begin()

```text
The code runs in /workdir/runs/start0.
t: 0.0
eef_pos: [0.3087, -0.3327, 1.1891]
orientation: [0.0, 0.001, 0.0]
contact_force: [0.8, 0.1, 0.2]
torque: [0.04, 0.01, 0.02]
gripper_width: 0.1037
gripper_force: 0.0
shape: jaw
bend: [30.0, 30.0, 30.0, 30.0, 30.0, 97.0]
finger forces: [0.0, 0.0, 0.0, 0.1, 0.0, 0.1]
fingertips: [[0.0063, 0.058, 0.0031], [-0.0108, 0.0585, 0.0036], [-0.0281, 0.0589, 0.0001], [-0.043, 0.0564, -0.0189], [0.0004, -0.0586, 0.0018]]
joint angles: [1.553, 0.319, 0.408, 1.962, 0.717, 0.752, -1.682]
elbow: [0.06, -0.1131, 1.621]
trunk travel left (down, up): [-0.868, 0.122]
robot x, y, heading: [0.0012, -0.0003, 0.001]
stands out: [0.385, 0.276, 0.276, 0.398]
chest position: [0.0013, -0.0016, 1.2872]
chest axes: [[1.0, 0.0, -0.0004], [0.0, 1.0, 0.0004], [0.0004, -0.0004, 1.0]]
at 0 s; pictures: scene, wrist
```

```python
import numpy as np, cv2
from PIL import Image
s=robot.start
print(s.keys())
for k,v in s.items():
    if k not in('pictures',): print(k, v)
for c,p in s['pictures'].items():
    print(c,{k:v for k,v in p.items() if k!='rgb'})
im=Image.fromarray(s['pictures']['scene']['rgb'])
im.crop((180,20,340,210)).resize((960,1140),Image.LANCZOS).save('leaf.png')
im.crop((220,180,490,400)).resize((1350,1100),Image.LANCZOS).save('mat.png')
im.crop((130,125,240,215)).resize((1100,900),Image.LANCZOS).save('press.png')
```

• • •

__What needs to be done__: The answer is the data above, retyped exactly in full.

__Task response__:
begin()

```text
The code runs in /workdir/runs/start0.
t: 0.0
eef_pos: [0.3087, -0.3327, 1.1891]
orientation: [0.0, 0.001, 0.0]
contact_force: [0.8, 0.1, 0.2]
torque: [0.04, 0.01, 0.02]
gripper_width: 0.1037
gripper_force: 0.0
shape: jaw
bend: [30.0, 30.0, 30.0, 30.0, 30.0, 97.0]
finger forces: [0.0, 0.0, 0.0, 0.1, 0.0, 0.1]
fingertips: [[0.0063, 0.058, 0.0031], [-0.0108, 0.0585, 0.0036], [-0.0281, 0.0589, 0.0001], [-0.043, 0.0564, -0.0189], [0.0004, -0.0586, 0.0018]]
joint angles: [1.553, 0.319, 0.408, 1.962, 0.717, 0.752, -1.682]
elbow: [0.06, -0.1131, 1.621]
trunk travel left (down, up): [-0.868, 0.122]
robot x, y, heading: [0.0012, -0.0003, 0.001]
stands out: [0.385, 0.276, 0.276, 0.398]
chest position: [0.0013, -0.0016, 1.2872]
chest axes: [[1.0, 0.0, -0.0004], [0.0, 1.0, 0.0004], [0.0004, -0.0004, 1.0]]
at 0 s; pictures: scene, wrist
```

```python
import numpy as np, cv2
from PIL import Image
s=robot.start
print(s.keys())
for k,v in s.items():
    if k not in('pictures',): print(k, v)
for c,p in s['pictures'].items():
    print(c,{k:v for k,v in p.items() if k!='rgb'})
im=Image.fromarray(s['pictures']['scene']['rgb'])
im.crop((180,20,340,210)).resize((960,1140),Image.LANCZOS).save('leaf.png')
im.crop((220,180,490,400)).resize((1350,1100),Image.LANCZOS).save('mat.png')
im.crop((130,125,240,215)).resize((1100,900),Image.LANCZOS).save('press.png')
```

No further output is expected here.